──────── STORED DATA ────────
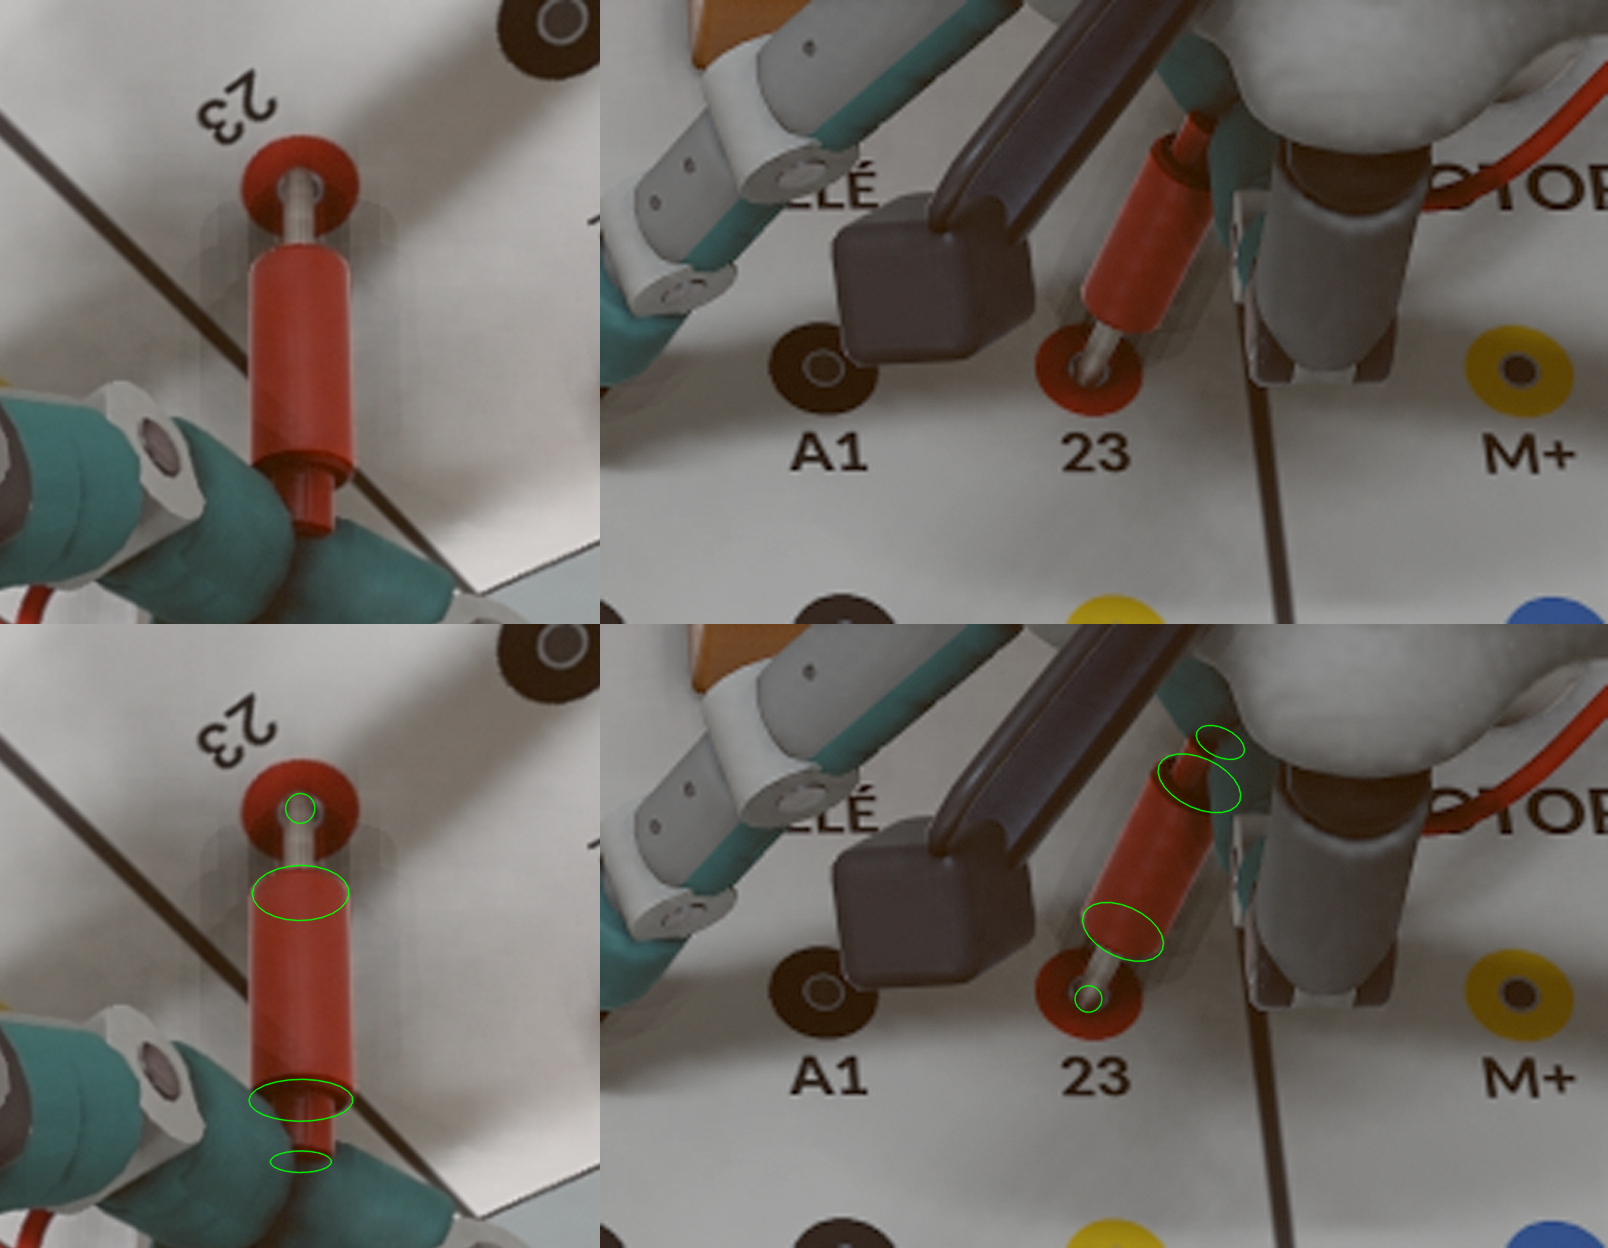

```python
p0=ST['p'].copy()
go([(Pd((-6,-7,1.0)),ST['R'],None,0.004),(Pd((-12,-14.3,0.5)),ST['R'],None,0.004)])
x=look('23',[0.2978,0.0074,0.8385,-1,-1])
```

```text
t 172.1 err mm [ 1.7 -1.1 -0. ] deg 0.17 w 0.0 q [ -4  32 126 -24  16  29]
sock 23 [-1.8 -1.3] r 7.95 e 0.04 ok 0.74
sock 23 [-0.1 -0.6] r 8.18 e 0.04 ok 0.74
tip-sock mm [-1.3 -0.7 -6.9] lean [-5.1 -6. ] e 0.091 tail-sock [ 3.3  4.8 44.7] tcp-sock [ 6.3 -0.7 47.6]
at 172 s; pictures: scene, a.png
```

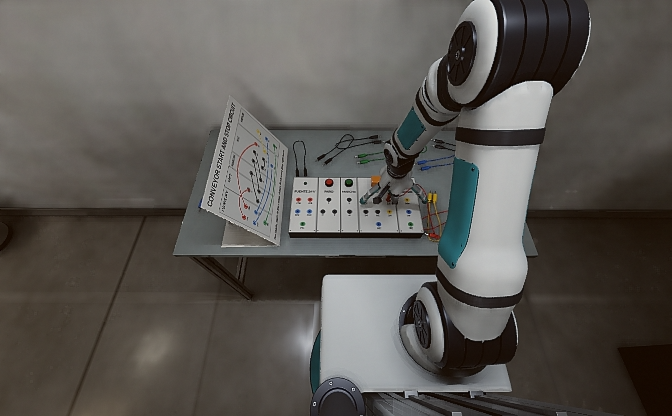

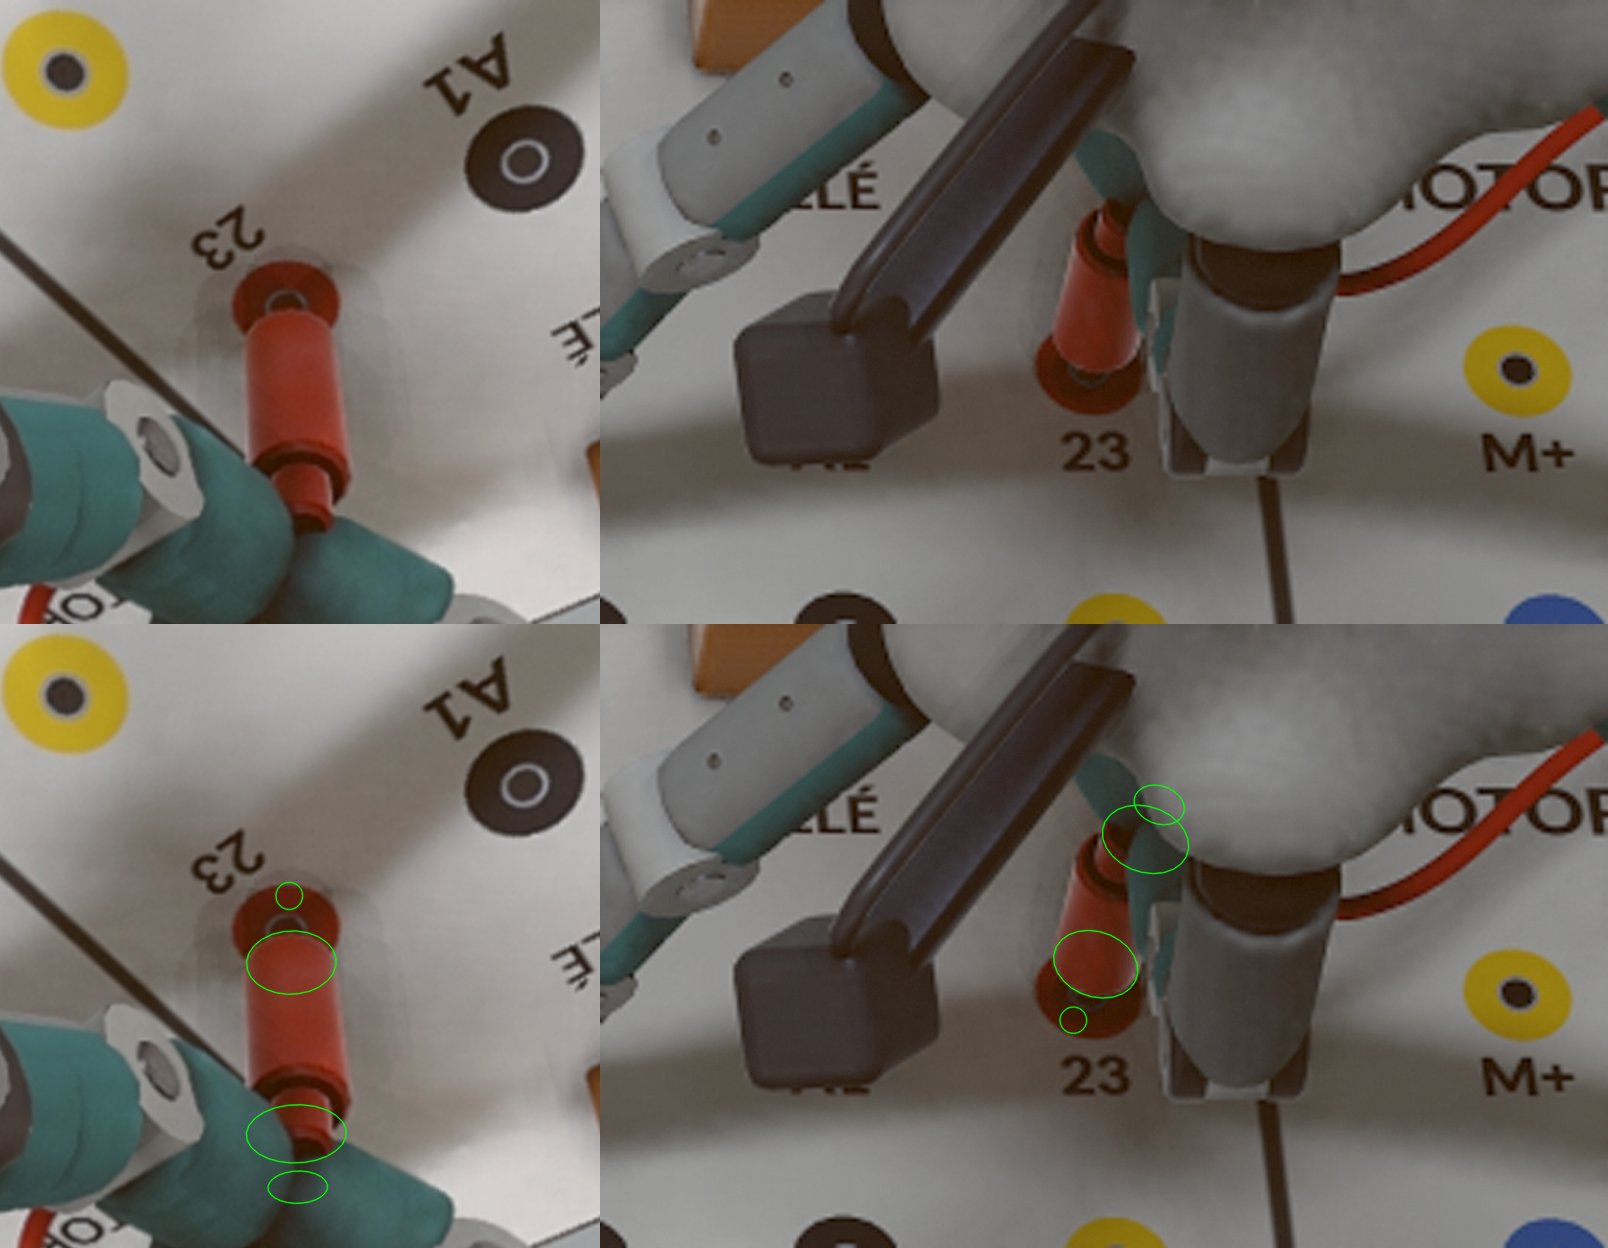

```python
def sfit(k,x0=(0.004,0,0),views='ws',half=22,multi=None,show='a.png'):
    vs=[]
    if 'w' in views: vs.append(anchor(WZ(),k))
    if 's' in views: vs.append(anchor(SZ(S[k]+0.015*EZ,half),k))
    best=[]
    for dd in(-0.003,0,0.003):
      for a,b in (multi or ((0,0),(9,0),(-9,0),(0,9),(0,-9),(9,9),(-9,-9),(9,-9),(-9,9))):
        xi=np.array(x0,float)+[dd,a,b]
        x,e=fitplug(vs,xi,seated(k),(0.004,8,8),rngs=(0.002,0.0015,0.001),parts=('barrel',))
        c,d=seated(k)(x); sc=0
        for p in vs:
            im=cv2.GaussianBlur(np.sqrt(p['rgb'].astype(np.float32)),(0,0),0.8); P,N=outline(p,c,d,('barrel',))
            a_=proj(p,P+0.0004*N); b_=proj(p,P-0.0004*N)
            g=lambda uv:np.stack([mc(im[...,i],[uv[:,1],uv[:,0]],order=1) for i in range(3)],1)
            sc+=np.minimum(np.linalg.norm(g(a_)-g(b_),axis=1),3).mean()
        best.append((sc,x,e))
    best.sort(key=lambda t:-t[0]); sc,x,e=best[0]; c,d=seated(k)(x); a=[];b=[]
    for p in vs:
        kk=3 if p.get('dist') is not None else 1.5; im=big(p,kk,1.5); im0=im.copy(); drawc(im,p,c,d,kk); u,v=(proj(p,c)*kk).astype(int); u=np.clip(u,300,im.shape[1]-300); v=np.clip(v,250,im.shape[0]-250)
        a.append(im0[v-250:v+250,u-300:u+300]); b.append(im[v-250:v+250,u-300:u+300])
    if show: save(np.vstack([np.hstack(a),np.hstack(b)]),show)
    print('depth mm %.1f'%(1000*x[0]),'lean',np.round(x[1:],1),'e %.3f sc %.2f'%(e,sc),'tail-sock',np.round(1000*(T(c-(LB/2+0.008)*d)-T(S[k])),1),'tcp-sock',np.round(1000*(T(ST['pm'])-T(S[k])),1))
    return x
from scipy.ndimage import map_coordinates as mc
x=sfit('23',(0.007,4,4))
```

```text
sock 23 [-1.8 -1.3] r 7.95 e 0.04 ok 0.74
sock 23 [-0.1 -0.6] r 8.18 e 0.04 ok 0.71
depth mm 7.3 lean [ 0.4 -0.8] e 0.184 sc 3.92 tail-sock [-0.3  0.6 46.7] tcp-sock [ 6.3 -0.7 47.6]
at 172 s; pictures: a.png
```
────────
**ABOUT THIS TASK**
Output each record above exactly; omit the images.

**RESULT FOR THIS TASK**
```python
p0=ST['p'].copy()
go([(Pd((-6,-7,1.0)),ST['R'],None,0.004),(Pd((-12,-14.3,0.5)),ST['R'],None,0.004)])
x=look('23',[0.2978,0.0074,0.8385,-1,-1])
```

```text
t 172.1 err mm [ 1.7 -1.1 -0. ] deg 0.17 w 0.0 q [ -4  32 126 -24  16  29]
sock 23 [-1.8 -1.3] r 7.95 e 0.04 ok 0.74
sock 23 [-0.1 -0.6] r 8.18 e 0.04 ok 0.74
tip-sock mm [-1.3 -0.7 -6.9] lean [-5.1 -6. ] e 0.091 tail-sock [ 3.3  4.8 44.7] tcp-sock [ 6.3 -0.7 47.6]
at 172 s; pictures: scene, a.png
```



```python
def sfit(k,x0=(0.004,0,0),views='ws',half=22,multi=None,show='a.png'):
    vs=[]
    if 'w' in views: vs.append(anchor(WZ(),k))
    if 's' in views: vs.append(anchor(SZ(S[k]+0.015*EZ,half),k))
    best=[]
    for dd in(-0.003,0,0.003):
      for a,b in (multi or ((0,0),(9,0),(-9,0),(0,9),(0,-9),(9,9),(-9,-9),(9,-9),(-9,9))):
        xi=np.array(x0,float)+[dd,a,b]
        x,e=fitplug(vs,xi,seated(k),(0.004,8,8),rngs=(0.002,0.0015,0.001),parts=('barrel',))
        c,d=seated(k)(x); sc=0
        for p in vs:
            im=cv2.GaussianBlur(np.sqrt(p['rgb'].astype(np.float32)),(0,0),0.8); P,N=outline(p,c,d,('barrel',))
            a_=proj(p,P+0.0004*N); b_=proj(p,P-0.0004*N)
            g=lambda uv:np.stack([mc(im[...,i],[uv[:,1],uv[:,0]],order=1) for i in range(3)],1)
            sc+=np.minimum(np.linalg.norm(g(a_)-g(b_),axis=1),3).mean()
        best.append((sc,x,e))
    best.sort(key=lambda t:-t[0]); sc,x,e=best[0]; c,d=seated(k)(x); a=[];b=[]
    for p in vs:
        kk=3 if p.get('dist') is not None else 1.5; im=big(p,kk,1.5); im0=im.copy(); drawc(im,p,c,d,kk); u,v=(proj(p,c)*kk).astype(int); u=np.clip(u,300,im.shape[1]-300); v=np.clip(v,250,im.shape[0]-250)
        a.append(im0[v-250:v+250,u-300:u+300]); b.append(im[v-250:v+250,u-300:u+300])
    if show: save(np.vstack([np.hstack(a),np.hstack(b)]),show)
    print('depth mm %.1f'%(1000*x[0]),'lean',np.round(x[1:],1),'e %.3f sc %.2f'%(e,sc),'tail-sock',np.round(1000*(T(c-(LB/2+0.008)*d)-T(S[k])),1),'tcp-sock',np.round(1000*(T(ST['pm'])-T(S[k])),1))
    return x
from scipy.ndimage import map_coordinates as mc
x=sfit('23',(0.007,4,4))
```

```text
sock 23 [-1.8 -1.3] r 7.95 e 0.04 ok 0.74
sock 23 [-0.1 -0.6] r 8.18 e 0.04 ok 0.71
depth mm 7.3 lean [ 0.4 -0.8] e 0.184 sc 3.92 tail-sock [-0.3  0.6 46.7] tcp-sock [ 6.3 -0.7 47.6]
at 172 s; pictures: a.png
```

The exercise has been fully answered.